Novel Surface Enhanced Raman Spectroscopy Nanocomposite Platforms: Polycaprolactone Electrospun Nanofibrous Films Carrying Plasmonic Gold Nanoparticles Prepared by a Sonochemical Reduction and Simultaneous Deposition Method

Raman spectroscopy is a powerful optical technique developed for detection and chemical analysis of target molecules at trace levels. In order to increase precision “surface enhencement” (SE) is needed. This study attempts to prepare novel SERS platforms based on electrospun polycaprolactone (PCL) nanofibrous films carrying plasmonic gold nanoparticles (AuNPs). PCL was synthesized using ring opening polymerization and were characterized using Gel Permeation Chromatography (GPC), Fourier-Transform Infrared Spectroscopy (FTIR), and Proton Nuclear Magnetic Resonance ( ¹ H-NMR) . Then PCL nanofibrous films were produced in a semi-continuous electrospinning system and charaterized using X-Ray Diffraction (XRD). Morphological analysis of the PCL nanofibrous structures were demostrated by Scanning Eectron Microscopy (SEM). Mechanical properties and wettabilities of the films were measured.

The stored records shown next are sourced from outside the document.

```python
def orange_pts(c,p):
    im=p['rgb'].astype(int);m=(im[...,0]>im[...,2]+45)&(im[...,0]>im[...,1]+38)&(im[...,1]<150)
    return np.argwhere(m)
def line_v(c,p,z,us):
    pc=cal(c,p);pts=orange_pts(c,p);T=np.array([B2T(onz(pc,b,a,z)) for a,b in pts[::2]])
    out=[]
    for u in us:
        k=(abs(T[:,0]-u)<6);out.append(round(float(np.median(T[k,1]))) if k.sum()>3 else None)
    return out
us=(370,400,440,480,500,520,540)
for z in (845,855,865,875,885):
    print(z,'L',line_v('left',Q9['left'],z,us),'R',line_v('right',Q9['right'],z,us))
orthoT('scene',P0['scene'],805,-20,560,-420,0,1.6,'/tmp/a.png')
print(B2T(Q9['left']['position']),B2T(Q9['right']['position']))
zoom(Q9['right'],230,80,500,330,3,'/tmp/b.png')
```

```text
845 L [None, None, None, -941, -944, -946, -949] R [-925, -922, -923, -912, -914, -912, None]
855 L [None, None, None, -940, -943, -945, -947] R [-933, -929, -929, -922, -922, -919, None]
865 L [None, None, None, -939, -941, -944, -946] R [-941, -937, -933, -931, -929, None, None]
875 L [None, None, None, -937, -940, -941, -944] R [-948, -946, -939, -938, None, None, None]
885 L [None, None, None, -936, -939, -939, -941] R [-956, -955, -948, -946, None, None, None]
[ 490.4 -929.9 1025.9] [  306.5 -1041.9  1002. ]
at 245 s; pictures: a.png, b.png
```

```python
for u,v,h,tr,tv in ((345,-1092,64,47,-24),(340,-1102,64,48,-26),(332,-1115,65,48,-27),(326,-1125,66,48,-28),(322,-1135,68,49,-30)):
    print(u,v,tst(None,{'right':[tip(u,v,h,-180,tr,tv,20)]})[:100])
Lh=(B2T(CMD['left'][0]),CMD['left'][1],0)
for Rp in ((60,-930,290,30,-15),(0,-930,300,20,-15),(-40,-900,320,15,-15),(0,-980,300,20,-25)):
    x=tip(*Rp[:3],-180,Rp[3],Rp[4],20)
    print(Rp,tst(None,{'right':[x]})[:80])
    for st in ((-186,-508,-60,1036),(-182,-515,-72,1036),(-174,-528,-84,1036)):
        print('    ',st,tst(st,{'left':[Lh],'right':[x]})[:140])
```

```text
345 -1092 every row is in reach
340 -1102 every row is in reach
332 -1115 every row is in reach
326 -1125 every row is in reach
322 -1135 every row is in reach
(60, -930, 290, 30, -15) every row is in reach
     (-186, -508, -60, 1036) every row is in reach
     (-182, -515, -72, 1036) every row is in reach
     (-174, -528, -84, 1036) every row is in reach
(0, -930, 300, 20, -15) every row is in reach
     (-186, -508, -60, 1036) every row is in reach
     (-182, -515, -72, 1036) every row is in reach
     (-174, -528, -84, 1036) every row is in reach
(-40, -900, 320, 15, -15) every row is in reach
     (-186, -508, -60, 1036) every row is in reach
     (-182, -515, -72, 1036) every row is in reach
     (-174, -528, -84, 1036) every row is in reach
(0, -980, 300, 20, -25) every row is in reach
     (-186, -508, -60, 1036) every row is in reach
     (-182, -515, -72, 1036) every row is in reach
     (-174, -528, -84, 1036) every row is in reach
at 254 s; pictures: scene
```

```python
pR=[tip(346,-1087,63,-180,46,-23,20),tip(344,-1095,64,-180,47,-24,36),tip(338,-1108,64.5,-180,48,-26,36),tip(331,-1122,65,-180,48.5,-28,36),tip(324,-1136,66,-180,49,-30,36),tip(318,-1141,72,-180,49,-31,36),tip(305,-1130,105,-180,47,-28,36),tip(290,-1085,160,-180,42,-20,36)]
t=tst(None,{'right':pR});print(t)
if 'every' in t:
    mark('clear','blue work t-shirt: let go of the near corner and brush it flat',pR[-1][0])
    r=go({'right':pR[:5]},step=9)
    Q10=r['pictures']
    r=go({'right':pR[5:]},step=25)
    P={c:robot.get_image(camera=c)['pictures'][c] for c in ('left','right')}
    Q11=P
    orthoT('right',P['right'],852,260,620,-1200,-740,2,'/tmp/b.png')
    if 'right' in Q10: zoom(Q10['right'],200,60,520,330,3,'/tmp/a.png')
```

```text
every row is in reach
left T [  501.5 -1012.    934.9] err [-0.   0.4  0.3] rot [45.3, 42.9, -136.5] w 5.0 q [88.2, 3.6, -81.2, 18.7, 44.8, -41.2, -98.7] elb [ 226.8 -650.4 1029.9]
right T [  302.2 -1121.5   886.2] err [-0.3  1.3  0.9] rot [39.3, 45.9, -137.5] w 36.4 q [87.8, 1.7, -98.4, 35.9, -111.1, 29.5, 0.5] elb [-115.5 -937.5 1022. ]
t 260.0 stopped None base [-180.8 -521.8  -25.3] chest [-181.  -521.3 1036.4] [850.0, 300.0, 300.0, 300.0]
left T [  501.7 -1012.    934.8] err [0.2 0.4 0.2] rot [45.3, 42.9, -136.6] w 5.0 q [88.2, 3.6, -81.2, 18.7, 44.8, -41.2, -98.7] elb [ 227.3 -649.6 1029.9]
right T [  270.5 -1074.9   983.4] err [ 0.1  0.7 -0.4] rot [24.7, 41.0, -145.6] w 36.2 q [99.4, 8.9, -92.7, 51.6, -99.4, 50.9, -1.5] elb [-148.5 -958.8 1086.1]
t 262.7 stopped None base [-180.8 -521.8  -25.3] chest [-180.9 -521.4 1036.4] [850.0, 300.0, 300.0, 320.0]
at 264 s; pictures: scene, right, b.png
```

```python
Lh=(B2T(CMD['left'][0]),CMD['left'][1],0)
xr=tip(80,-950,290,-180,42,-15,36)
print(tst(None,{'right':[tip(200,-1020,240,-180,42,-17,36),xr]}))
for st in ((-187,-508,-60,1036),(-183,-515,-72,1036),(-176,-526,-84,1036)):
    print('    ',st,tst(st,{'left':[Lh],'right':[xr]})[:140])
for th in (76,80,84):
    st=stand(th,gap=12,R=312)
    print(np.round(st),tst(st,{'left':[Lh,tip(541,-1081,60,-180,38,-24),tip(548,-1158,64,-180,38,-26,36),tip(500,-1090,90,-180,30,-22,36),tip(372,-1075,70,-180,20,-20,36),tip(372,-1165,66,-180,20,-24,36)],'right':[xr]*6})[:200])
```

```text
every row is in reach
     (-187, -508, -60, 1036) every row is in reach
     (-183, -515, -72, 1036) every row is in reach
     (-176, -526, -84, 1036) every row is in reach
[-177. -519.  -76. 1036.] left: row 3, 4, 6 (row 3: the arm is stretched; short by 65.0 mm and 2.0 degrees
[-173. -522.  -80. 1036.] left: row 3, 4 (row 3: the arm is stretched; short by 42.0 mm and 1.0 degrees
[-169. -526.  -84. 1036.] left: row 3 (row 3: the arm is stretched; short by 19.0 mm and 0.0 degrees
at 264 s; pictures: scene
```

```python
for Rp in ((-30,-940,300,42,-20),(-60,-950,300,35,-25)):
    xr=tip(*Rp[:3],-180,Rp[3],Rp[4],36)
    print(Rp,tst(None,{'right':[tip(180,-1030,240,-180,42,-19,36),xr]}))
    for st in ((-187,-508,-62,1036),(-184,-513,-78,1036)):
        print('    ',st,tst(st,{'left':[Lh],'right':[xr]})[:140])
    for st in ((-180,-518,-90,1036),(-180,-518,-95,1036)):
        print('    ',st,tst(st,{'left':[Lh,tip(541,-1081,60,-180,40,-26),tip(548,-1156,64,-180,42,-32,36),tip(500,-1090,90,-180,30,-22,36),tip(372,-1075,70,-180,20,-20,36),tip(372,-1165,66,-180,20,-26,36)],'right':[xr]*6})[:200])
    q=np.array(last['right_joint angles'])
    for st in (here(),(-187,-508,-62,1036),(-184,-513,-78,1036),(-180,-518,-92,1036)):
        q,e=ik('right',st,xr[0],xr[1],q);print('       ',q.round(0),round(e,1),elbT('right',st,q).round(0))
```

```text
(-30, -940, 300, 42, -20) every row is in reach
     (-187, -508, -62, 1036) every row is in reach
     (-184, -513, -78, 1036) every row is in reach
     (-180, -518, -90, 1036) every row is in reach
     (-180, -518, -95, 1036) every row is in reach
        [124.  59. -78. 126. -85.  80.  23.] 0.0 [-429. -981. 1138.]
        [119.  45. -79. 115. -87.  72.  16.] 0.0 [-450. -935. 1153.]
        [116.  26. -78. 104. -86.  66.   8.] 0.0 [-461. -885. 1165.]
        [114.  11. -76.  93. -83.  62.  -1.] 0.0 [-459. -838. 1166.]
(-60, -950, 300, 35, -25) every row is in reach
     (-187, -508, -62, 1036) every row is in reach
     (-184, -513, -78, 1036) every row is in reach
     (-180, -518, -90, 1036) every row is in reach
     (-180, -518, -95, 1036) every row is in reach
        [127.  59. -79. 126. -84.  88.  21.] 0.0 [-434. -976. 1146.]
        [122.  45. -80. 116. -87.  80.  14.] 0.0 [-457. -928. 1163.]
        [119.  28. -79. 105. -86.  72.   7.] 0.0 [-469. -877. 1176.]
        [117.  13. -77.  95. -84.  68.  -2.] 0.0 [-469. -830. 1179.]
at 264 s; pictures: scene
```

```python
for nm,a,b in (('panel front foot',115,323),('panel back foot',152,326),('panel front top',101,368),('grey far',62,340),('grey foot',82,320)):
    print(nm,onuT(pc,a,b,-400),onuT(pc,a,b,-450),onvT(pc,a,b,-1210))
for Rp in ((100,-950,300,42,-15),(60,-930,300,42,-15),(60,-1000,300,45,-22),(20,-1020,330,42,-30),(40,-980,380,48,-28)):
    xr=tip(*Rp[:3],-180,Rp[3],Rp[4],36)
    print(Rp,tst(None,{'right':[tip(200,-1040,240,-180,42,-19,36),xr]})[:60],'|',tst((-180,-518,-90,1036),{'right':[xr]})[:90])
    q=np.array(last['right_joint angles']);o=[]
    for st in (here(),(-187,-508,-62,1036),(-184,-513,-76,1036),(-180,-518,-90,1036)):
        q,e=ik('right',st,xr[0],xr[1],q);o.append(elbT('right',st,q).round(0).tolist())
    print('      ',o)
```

AuNPs were formed on the nanofibrous surfaces by a sonochemical reduction/simultaneous deposition process using water soluble HAuCl ₄ with four different concentrations in a wide range (0.005, 0.01, 0.05 and 0.1 mM) - at the predetermined conditions. Depositions were followed by electron microscopy imaging. Raman spectral analysis was performed by using methylene blue as a typical SERS marker to exhibit the surface enhancement effects of the plasmonic nanoparticles on the PCL electrospun nanofibrous platforms - which were very significant.